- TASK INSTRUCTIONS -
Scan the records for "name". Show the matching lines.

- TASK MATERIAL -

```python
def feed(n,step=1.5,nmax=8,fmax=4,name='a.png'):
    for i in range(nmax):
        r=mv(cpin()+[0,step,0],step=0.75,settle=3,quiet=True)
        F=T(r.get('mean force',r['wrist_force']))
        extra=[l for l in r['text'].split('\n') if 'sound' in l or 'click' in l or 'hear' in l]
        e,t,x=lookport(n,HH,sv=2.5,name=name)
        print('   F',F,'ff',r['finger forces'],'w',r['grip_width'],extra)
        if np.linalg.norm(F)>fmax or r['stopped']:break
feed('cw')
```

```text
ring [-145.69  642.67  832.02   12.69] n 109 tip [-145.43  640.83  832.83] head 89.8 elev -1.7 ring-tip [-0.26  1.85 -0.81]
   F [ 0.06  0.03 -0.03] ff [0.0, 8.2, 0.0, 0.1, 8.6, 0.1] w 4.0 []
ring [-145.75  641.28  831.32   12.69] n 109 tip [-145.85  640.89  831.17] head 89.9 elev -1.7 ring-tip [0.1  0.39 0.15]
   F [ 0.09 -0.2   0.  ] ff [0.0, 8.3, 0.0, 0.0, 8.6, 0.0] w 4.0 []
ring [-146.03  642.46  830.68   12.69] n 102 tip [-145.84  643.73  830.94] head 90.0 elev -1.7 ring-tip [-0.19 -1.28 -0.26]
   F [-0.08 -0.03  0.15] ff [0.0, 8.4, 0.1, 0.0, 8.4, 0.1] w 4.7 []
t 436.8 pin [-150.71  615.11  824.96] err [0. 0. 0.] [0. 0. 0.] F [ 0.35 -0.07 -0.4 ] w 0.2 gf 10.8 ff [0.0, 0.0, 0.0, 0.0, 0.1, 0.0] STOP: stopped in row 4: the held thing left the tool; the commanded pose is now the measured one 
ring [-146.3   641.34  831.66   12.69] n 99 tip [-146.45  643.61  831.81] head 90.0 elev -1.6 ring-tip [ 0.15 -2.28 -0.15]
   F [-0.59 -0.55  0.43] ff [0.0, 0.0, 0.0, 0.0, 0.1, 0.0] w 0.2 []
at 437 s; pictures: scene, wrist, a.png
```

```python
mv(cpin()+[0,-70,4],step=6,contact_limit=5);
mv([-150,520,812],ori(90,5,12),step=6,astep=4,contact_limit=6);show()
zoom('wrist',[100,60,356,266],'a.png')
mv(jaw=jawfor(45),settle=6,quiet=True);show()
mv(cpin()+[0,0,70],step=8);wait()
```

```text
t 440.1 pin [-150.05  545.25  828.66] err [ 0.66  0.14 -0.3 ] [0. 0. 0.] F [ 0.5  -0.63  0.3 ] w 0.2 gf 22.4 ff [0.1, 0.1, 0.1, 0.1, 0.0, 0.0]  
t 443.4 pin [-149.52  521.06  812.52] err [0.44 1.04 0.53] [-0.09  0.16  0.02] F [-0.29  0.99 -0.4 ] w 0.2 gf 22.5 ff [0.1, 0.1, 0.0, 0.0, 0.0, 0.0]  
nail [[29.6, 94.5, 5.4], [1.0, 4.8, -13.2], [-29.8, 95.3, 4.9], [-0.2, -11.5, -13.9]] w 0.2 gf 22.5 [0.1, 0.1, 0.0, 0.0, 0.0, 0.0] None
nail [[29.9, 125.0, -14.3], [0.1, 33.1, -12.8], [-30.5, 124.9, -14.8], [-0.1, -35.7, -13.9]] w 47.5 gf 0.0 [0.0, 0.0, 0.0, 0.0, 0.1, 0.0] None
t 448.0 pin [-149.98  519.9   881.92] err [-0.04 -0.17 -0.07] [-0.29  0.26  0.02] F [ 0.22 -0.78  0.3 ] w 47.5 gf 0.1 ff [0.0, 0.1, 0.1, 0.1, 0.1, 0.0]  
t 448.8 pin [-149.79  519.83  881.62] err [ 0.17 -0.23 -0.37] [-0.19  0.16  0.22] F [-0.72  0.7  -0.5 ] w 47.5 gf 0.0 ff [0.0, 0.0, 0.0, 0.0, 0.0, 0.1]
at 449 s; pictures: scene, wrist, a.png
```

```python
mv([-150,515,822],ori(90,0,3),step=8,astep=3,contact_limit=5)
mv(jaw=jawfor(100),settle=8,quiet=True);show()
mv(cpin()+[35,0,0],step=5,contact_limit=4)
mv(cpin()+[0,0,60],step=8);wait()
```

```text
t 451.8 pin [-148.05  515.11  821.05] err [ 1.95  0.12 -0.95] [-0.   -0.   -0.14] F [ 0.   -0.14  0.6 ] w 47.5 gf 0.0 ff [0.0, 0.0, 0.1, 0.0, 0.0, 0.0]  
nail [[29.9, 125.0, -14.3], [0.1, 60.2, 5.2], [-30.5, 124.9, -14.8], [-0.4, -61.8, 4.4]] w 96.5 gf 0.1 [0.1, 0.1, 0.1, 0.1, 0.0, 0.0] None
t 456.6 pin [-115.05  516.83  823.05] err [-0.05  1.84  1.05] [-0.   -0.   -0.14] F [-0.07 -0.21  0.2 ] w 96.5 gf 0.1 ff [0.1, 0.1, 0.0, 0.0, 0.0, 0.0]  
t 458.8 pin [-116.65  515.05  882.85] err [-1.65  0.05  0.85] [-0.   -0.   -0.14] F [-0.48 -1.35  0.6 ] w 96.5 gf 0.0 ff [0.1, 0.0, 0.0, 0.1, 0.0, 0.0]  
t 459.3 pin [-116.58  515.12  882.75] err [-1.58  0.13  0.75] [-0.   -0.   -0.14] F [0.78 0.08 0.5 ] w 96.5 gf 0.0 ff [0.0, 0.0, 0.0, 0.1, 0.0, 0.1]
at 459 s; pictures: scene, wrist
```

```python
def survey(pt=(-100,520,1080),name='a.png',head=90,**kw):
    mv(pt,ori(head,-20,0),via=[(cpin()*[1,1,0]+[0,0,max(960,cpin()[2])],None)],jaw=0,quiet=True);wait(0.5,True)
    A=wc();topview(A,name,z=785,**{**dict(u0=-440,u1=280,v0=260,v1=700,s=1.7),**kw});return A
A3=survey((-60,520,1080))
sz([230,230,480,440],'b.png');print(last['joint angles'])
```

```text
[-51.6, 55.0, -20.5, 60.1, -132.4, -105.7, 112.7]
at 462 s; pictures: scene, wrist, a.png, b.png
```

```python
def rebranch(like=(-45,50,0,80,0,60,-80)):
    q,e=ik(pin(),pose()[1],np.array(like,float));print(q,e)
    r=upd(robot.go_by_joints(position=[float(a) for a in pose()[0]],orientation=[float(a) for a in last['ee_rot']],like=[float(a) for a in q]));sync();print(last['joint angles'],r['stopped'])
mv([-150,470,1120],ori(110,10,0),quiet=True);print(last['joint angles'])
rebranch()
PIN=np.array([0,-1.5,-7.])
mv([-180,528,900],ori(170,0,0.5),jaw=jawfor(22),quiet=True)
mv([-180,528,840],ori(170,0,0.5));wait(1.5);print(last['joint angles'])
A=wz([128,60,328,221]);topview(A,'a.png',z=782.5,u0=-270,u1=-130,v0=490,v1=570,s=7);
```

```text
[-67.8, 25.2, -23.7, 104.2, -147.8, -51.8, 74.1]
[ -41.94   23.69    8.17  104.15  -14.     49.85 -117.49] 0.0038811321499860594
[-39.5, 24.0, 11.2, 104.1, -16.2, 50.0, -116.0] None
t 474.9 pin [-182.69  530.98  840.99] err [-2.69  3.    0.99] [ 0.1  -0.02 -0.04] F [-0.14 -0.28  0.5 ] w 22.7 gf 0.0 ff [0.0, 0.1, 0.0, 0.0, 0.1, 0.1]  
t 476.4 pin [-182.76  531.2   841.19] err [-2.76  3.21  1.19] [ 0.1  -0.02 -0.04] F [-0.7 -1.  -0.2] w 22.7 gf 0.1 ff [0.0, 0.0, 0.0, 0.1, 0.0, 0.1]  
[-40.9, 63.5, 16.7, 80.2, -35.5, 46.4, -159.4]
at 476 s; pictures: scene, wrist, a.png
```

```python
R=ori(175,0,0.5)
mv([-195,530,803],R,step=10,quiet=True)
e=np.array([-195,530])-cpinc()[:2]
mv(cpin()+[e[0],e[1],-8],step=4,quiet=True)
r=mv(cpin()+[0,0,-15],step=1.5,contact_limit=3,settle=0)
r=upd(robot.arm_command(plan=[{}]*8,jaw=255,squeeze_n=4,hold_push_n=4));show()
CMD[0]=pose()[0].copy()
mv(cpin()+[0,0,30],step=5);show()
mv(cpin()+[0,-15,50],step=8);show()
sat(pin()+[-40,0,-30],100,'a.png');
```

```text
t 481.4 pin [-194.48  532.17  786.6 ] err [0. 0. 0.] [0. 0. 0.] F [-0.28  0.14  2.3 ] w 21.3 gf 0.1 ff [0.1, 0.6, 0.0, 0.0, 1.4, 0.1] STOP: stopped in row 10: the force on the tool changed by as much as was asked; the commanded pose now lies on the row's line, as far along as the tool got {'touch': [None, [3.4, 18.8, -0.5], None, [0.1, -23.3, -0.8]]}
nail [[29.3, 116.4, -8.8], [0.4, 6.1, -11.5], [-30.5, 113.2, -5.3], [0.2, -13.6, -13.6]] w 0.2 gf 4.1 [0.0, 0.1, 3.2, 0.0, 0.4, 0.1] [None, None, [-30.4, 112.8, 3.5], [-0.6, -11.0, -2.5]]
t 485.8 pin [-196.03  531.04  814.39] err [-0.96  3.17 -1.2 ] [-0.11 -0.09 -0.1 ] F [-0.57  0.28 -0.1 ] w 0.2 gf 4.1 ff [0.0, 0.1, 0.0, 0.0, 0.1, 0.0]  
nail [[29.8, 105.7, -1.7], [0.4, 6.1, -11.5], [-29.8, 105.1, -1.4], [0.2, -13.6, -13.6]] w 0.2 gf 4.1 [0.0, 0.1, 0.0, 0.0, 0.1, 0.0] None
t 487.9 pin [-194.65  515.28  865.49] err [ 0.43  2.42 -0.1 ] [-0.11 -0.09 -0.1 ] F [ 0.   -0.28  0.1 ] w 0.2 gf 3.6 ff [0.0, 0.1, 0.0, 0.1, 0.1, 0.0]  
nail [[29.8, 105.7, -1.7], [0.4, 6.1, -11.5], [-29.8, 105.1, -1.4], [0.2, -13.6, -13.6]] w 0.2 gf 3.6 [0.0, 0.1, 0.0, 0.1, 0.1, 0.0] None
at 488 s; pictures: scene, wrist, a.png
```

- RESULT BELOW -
def feed(n,step=1.5,nmax=8,fmax=4,name='a.png'):
        e,t,x=lookport(n,HH,sv=2.5,name=name)
def survey(pt=(-100,520,1080),name='a.png',head=90,**kw):
    A=wc();topview(A,name,z=785,**{**dict(u0=-440,u1=280,v0=260,v1=700,s=1.7),**kw});return A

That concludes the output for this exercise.